The Armenian government pledged to ensure the security of the Azerbaijan delegation’s 15 members – five sportsmen, three trainers, two doctors, two journalists, one referee and two organisers.

“This is sport, and every country is free to take part in sporting events. We received Azerbaijan’s application to take part in the championship with pleasure and created all the necessary conditions for them to take part and then return to their homes,” Armen Grigorian, minster for sports and youth affairs, told IWPR.

The visit attracted broad interest in Armenia, where observers wondered if it could mark the start of a thaw in relations between Baku and Yerevan. A bid to normalise relations between Turkey and Armenia started with a football match between the national sides last year so could, observers wondered, the judo tournament prove to be a similar turning point.

“It’s well-known that the process of regulating Armenian-Turkish relations is called ‘football diplomacy’. If you take a parallel with the participation of the Azerbaijan sportsman in the European Championship in Yerevan, then you can call this ‘judo diplomacy’,” Stepan Grigorian, a political analyst, said.

“Sport and culture are the best ways of creating dialogue between warring sides, and the European youth judo championship, held in Yerevan, is the best confirmation of this.”

The Armenian government was taking no chances with the safety of the Azerbaijan athletes, and special guards tailed them wherever they went. A man in a black suit stood near each member of the team whenever they were in the Yerevan stadium where the championship took place.

Gyunduz Abasszade, a journalist from Azerbaijan’s ANS television, said he had experienced a warm welcome.

“We feel free and secure. Of course, there are some limitations from our ‘protectors’, but this is natural. We are after all in an enemy country. But in general, everything is good and calm,” he said.

All five Azeri sportsmen won medals at the games, with one gold, one silver, and three bronze, meaning the Azerbaijan flag was raised five times.

When Elmar Gasimov won his gold medal in the 100 kilogramme category, the Azerbaijan national anthem boomed out over the hall, which held about 1,000 spectators and participants. Hrachuhi Barseghian, a spokesman for the championship organisers, said at least 70 per cent of those present stood for the anthem – an important mark of respect.

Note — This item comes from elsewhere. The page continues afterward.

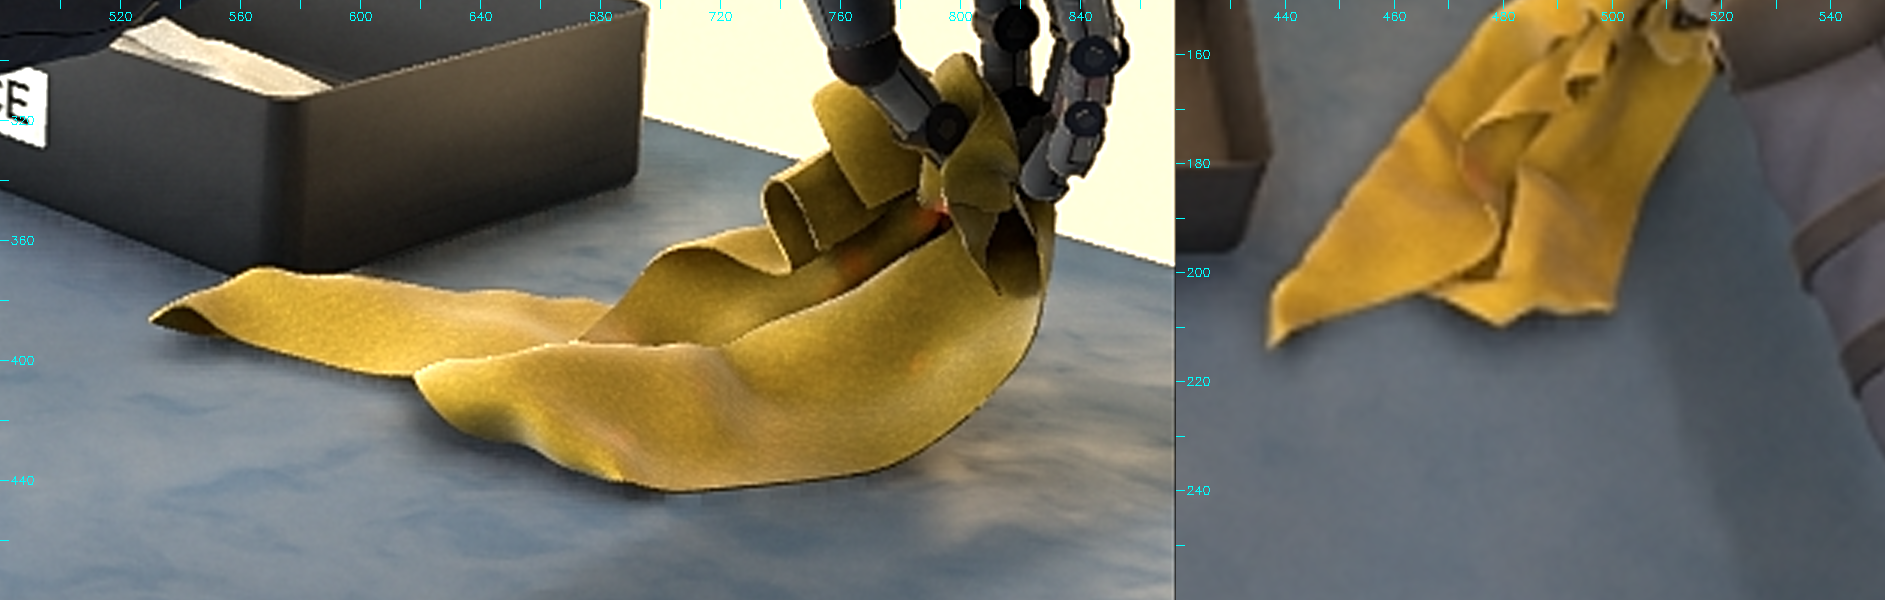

In response, when Armenian athlete Artyom Baghdasarian won a medal, the Azeri visitors also stood for the anthem.

“Judo is an ambassador for peace. We are the first Azerbaijan sportsmen to come to Yerevan. This is sport, and it should not be mixed up with politics,” said Aghayar Akhund-Zada, a trainer from the Azerbaijan team who took part in contests in Armenia in Soviet years and said he never considered missing out on the tournament.

“We have sportsmen who are appearing for the youth team for the last time. If they did not come to Yerevan to take part in the championship, it could well impact on their future careers.”

Sergey Soloveychik, the president of the European Judo Union, said judo was a sport distinguished by respect between opponents, who always bow to each other before and after each bout.

“I am proud that our sport is becoming a diplomatic bridge, linking different peoples. I hope that in future, politicians can follow our example and show greater respect for each other,” he said.

“We are not calling it judo diplomacy, but we are trying to work in that direction. Not long ago the European Championship was held in Georgia. As is well known, there are tense political relations between Georgia and Russia. However, despite this, the Russian delegation accepted their invitation, and the Georgians, for their part, did everything they could so the Russians felt at home.”

Gegham Vardanian is a correspondent from Internews, and a member of IWPR’s Cross Caucasus Journalism Network.